Really wanted to like this one. Have enjoyed work from these constructors before, so was excited to dig into this, but while there is fun to be had along the way today, I found this one clunked as much as it hummed. We can start with the theme itself, which feels like something I've seen before, conceptually, but ... that's not too big a deal, maybe the constructors will make it new and interesting. But just spinning four letters like this, and (I'm pretty sure) even the DICE thing has been done, so as soon as I get that revealer and realize all those square configurations are just gonna be DICE boxes, I'm already a little let down. Actually, I was let down earlier on two fronts. First, SAUCE DISH. That is ... not exactly a sizzling start. I can kind of imagine what one of those is, but it feels like such an odd, generic, non-specific phrase ... one that I basically inferred from SAUC- ... I can't really dispute the thingness of SAUCE DISH, but it was a disappointment. I like for themers to elicit a "ooh, good one!" not just an "uh, sure, OK." Which brings me to the next let-down, which is that I got the theme concept *immediately*. Very easy to figure out what was going on with SAUCE DISH when SAUCI- wasn't going to go anywhere, and those circles are basically screaming "look at us!" I was hoping the remaining circle configurations were going to hold new things, but then I got the revealer and realized it was just gonna be DICE. And they were gonna roll. I feel like there's some kind of REVERSE AHA MOMENT here, where I get the gimmick early, am not terribly intrigued by it, but still have the rest of the damn puzzle in front of me. The one thing I kinda liked about the theme—the fact that the answer went up and over each "DICE"—was the one thing that didn't seem in keeping with the "DICE" theme. The "rolling" happens as the "DICE" rotates one click counterclockwise at each stage as it "rolls" down the grid. NO IDEA how the up-and-over theme answer thing is DICE-y, but I'll take the added theme feature, since it's kind of fun. I also like how the "DICE" letters are always broken across two words in the themer. Nice added touch.

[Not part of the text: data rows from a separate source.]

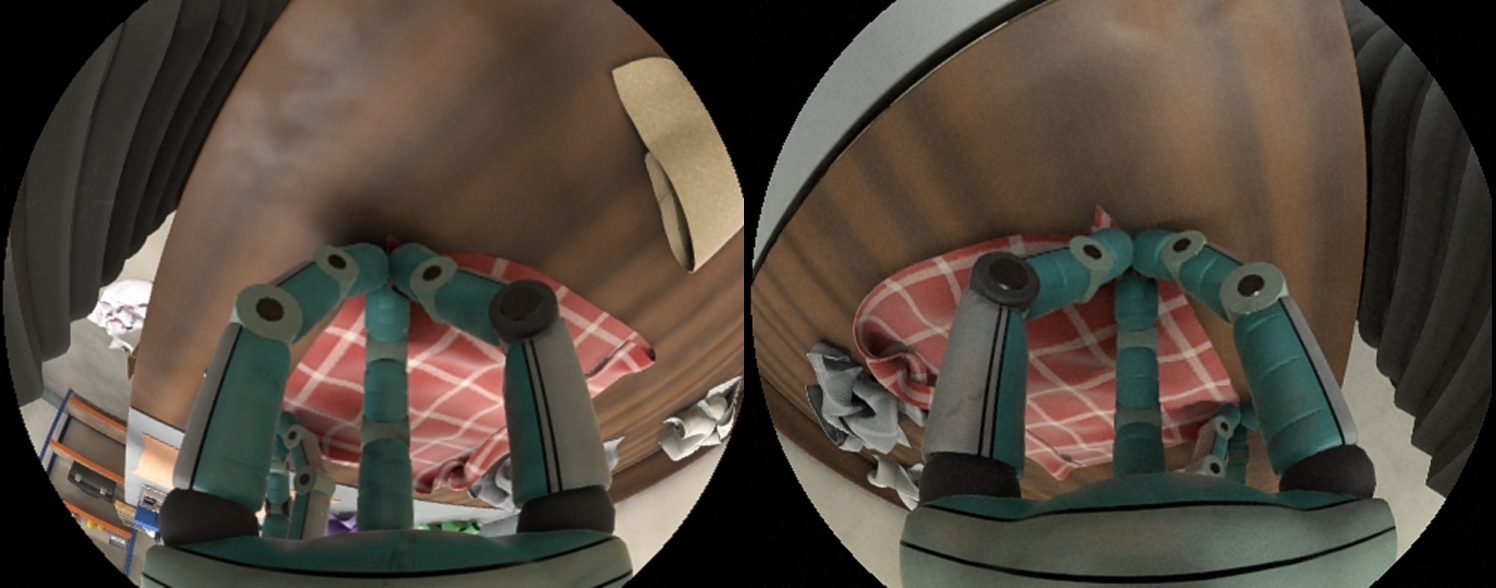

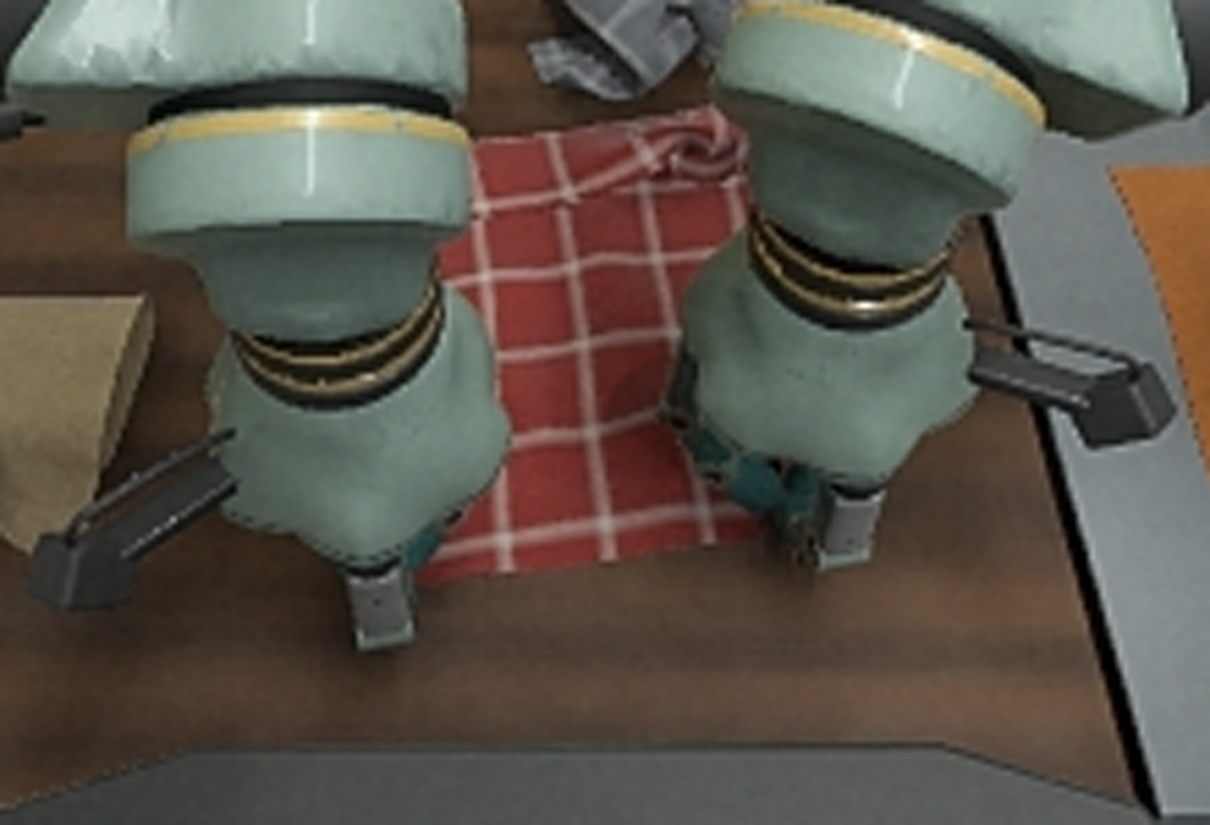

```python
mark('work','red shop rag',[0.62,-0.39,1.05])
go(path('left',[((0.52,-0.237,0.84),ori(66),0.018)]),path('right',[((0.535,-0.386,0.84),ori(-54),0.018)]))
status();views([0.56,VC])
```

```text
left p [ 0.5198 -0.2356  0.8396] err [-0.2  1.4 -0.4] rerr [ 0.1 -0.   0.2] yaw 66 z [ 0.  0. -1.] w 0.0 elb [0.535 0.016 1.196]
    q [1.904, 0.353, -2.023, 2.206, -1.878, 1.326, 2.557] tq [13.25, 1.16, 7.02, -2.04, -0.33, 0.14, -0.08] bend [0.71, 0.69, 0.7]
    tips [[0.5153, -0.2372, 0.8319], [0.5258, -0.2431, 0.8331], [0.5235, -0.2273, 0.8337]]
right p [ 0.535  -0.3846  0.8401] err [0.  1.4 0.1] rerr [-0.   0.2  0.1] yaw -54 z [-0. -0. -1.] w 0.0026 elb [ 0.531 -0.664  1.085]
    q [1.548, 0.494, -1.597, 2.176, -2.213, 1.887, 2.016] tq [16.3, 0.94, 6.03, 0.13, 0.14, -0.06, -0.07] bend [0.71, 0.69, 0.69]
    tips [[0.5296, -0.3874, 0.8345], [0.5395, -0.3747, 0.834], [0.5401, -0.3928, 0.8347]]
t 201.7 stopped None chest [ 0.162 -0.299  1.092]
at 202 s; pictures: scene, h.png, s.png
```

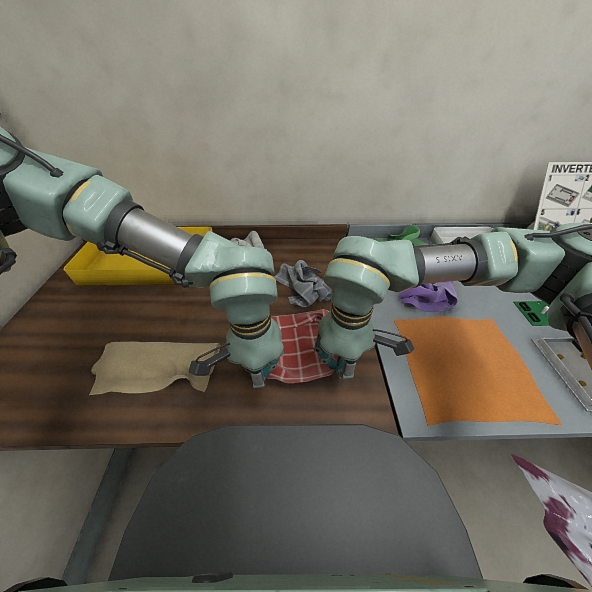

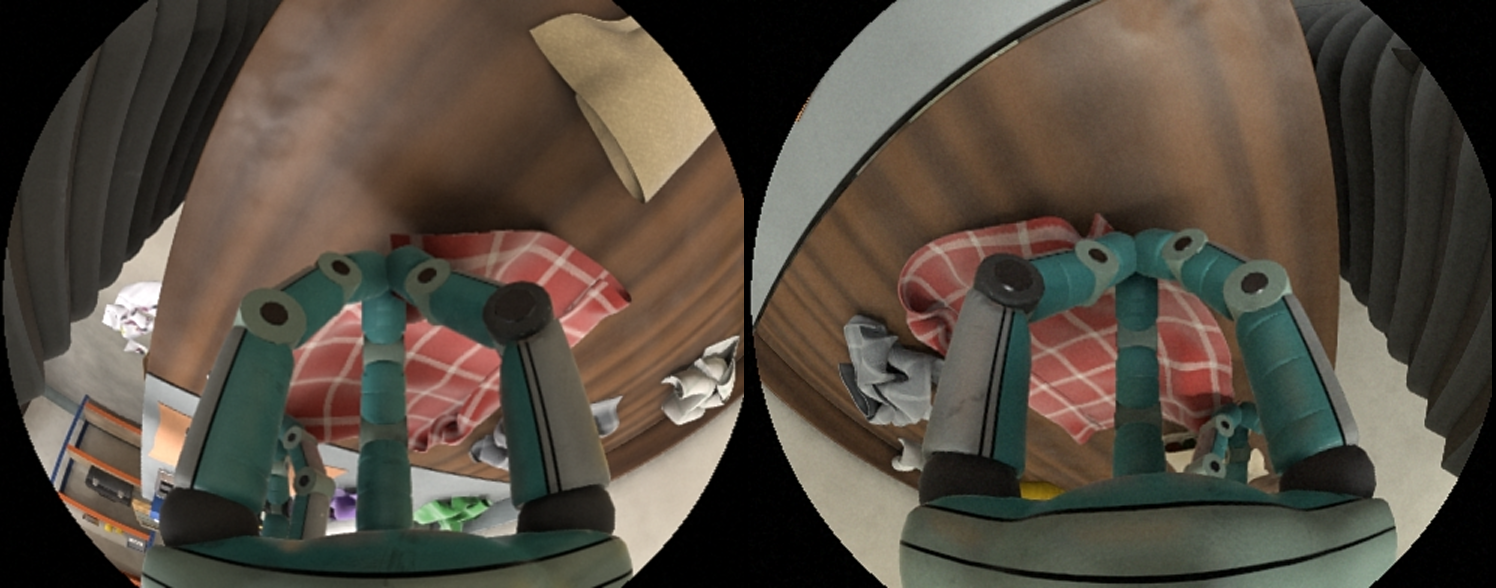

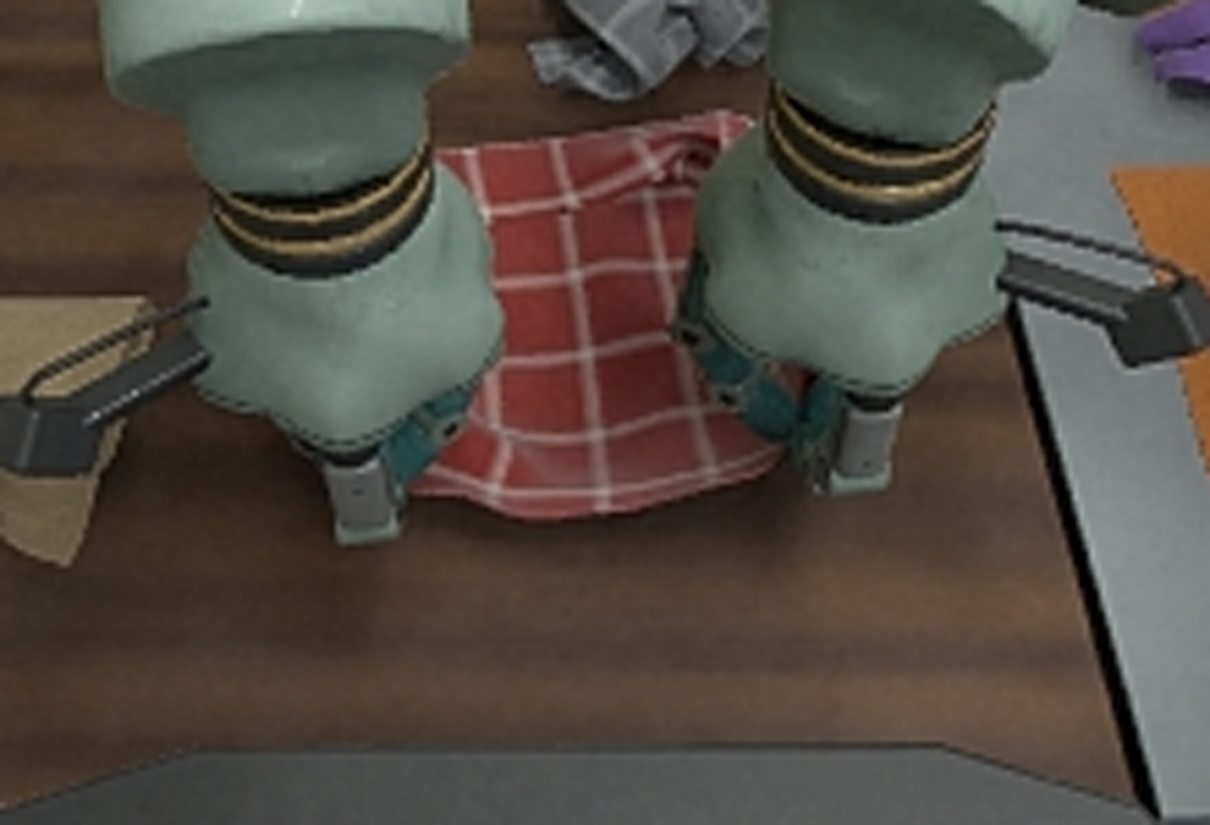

The last truly disappointing thing today was the phrase IN-SERVICE DAYS. I've been married to a NYS high school teacher for the better part of two decades and I have never heard this term. She definitely has "teacher conference days," where students are off but teachers meet for various reasons, and maybe I've heard "service days" (maybe...) but IN-SERVICE DAYS, sigh, no. I'm sure someone somewhere calls them that, or this answer wouldn't be here. But that answer clanked for me worse than SAUCE DISH. That was (consequently) the last and toughest part of the grid for me. Oh, and the grid ... so choppy and fussy. So much short stuff, which meant so much not-great stuff like -EAN and EINK and RGS and AER and on and on. I actually didn't dislike this puzzle as much as this first paragraph would suggest, but the execution was just off on this one, for me.

[PRIMA is HEP]

I have never seen a REVERSE DICTIONARY, and am not sure why you would use one, but I still liked that answer better than any of the others. It's snappy. And original. And I like how, in general, the clues were spiced (i.e. toughened) up in the short fill (probably because an abundance of short fill tends to make puzzles very easy, and the gimmick today isn't terribly hard to uncover, but it's Thursday, which is supposed to be a toughish solving day, so ... spicy! I actually had to think about the clues on little things like RIPE, NINTH, SALTS, HDTV, CENSUS, TED, etc. Really wanted to like SCIFI BOOK, and I see that that is a term people use, but it's SCI FI NOVEL, or should be, esp. where Clarke is concerned, even if he did occasionally publish a collection of short stories (8D: Many an arthur C. Clarke work). The clue says "work," singular, and the name of the "work" is not "book," it's "novel." If you look at his wikipedia page, the "Works" section is broken down into "novels,""short story collections," and "non-fiction," not "books"). Today really was mostly about my being irked that so many things felt off—not horrible, just wide of the mark.